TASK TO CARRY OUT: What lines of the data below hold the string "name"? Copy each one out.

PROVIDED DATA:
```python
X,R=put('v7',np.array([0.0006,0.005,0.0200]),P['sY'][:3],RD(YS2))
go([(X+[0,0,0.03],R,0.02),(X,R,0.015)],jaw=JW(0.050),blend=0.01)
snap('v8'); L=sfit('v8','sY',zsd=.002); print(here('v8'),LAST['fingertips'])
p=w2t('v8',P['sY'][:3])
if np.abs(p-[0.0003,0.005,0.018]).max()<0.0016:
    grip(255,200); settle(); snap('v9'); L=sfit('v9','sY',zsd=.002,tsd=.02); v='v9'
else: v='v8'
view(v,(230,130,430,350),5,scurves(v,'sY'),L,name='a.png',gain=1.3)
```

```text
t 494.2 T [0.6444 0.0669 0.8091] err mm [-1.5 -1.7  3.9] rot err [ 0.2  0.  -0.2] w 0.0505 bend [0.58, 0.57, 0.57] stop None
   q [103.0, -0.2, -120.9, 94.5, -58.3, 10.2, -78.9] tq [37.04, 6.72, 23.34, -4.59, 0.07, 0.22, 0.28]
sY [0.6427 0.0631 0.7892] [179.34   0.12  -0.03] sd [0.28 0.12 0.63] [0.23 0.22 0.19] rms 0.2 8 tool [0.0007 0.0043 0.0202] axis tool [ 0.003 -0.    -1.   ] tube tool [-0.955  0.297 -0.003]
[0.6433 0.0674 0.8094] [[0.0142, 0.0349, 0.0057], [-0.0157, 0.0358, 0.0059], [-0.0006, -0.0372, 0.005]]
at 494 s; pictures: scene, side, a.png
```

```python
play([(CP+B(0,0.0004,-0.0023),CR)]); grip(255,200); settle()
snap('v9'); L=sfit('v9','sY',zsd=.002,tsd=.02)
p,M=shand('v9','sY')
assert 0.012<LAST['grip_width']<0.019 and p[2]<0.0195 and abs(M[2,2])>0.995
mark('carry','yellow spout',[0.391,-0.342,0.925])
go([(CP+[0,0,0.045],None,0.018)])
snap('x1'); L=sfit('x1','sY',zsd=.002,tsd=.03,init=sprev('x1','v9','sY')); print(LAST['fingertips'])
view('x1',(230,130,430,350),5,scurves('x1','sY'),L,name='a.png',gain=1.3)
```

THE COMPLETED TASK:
view(v,(230,130,430,350),5,scurves(v,'sY'),L,name='a.png',gain=1.3)
view('x1',(230,130,430,350),5,scurves('x1','sY'),L,name='a.png',gain=1.3)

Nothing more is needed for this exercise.